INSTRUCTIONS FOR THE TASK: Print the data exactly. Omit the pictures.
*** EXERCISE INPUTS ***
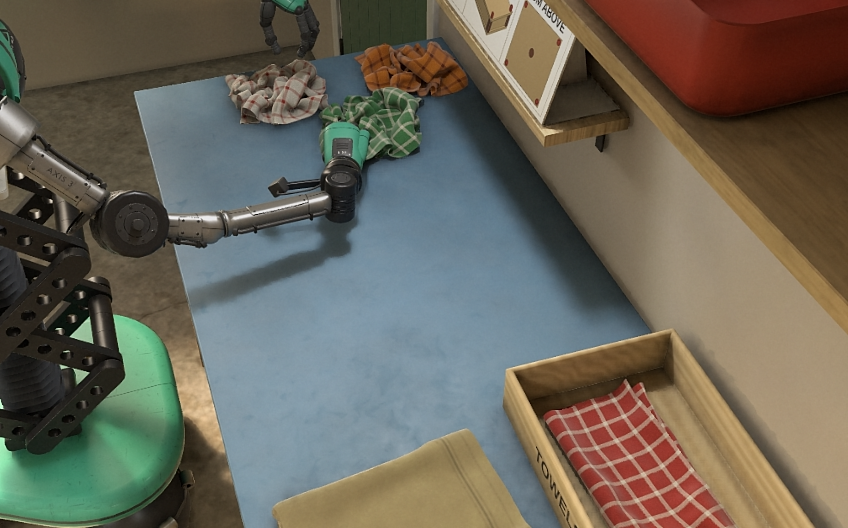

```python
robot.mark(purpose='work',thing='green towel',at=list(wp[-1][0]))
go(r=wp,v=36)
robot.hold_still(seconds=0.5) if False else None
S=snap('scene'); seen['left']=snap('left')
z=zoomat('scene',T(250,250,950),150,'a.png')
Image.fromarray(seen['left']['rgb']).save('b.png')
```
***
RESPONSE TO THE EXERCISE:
```python
robot.mark(purpose='work',thing='green towel',at=list(wp[-1][0]))
go(r=wp,v=36)
robot.hold_still(seconds=0.5) if False else None
S=snap('scene'); seen['left']=snap('left')
z=zoomat('scene',T(250,250,950),150,'a.png')
Image.fromarray(seen['left']['rgb']).save('b.png')
```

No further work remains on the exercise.